With a dataset of ChatGPT use over two years across several countries, we were able to identify which country has experienced the highest growth and adoption of the tool. And that was India, with 92% of workplaces having adopted ChatGPT in 2024.
We prepared a press release for each country separately, based on its findings, created a media list for each, and distributed the press release to the various media outlets around the world over February and March of 2025.
RESULTS
The campaign resulted in 36 publications in global media like TechRadar, MSN, as well as local media, like People Manager (IN), lado.mx (MX), Yahoo Tech (USA), etc.
It resulted in traffic spikes from each respective country (see submitted graphs) and sustained traffic growth. A growth in new paying clients was observed: 30% in Mexico, 5% in India when comparing new client onboarding between Jan-Apr of 2025.
Moreover, when the DeskTime delegation went to India on a business mission in April, they encountered widespread brand recognition.
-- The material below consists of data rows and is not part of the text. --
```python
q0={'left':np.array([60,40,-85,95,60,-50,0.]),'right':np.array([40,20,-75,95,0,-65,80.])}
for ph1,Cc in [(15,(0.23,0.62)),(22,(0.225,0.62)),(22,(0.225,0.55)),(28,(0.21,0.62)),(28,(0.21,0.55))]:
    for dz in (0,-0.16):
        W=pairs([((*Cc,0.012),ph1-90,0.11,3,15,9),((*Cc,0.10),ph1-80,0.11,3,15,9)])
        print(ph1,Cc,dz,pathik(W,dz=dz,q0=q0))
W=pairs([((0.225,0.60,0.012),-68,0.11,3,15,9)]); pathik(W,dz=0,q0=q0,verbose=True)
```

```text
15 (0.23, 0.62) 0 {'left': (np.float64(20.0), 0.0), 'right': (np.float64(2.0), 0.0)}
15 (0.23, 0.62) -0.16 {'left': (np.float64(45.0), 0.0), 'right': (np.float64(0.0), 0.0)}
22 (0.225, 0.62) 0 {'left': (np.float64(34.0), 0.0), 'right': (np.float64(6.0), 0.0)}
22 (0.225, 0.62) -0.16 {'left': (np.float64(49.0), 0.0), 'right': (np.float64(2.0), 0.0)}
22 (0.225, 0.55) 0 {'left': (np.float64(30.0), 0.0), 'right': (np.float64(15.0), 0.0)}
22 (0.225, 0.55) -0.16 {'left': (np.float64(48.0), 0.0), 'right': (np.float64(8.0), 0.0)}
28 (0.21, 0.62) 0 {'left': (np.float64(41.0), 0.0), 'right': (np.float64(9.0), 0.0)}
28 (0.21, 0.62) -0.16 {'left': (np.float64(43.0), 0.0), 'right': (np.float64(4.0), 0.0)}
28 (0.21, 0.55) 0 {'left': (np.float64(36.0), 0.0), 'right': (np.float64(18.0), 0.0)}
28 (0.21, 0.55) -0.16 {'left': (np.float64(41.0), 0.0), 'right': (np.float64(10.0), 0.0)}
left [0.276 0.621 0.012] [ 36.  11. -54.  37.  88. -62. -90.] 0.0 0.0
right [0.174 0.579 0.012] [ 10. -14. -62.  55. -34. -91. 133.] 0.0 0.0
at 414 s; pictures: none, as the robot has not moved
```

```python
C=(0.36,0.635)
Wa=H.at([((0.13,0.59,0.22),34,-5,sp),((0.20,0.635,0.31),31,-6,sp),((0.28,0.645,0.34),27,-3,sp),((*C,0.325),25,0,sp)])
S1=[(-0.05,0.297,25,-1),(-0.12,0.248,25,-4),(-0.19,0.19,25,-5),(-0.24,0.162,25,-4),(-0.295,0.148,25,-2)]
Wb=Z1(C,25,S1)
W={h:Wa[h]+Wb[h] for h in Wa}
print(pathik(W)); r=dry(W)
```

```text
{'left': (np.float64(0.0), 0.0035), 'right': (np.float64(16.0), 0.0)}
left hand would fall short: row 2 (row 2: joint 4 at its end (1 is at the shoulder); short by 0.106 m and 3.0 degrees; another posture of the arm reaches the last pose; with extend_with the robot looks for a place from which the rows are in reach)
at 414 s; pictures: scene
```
They were not once required to explain what DeskTime does, as it was already well known among business circles.
“Usually when we’re at events, we’re prepared to have to give the spiel about DeskTime. In India, we would start explaining, and our meeting counterpart would immediately stop us. It happened once, twice, three times, four, five, and then we understood that, wow, they really know DeskTime. This is a testament to the investment in PR.” –Sintija Pētersone, COO at DeskTime
The DeskTime team returned from the India trip with 13 new resellers in the pipeline, several large companies with 1000+ employees in the pipeline.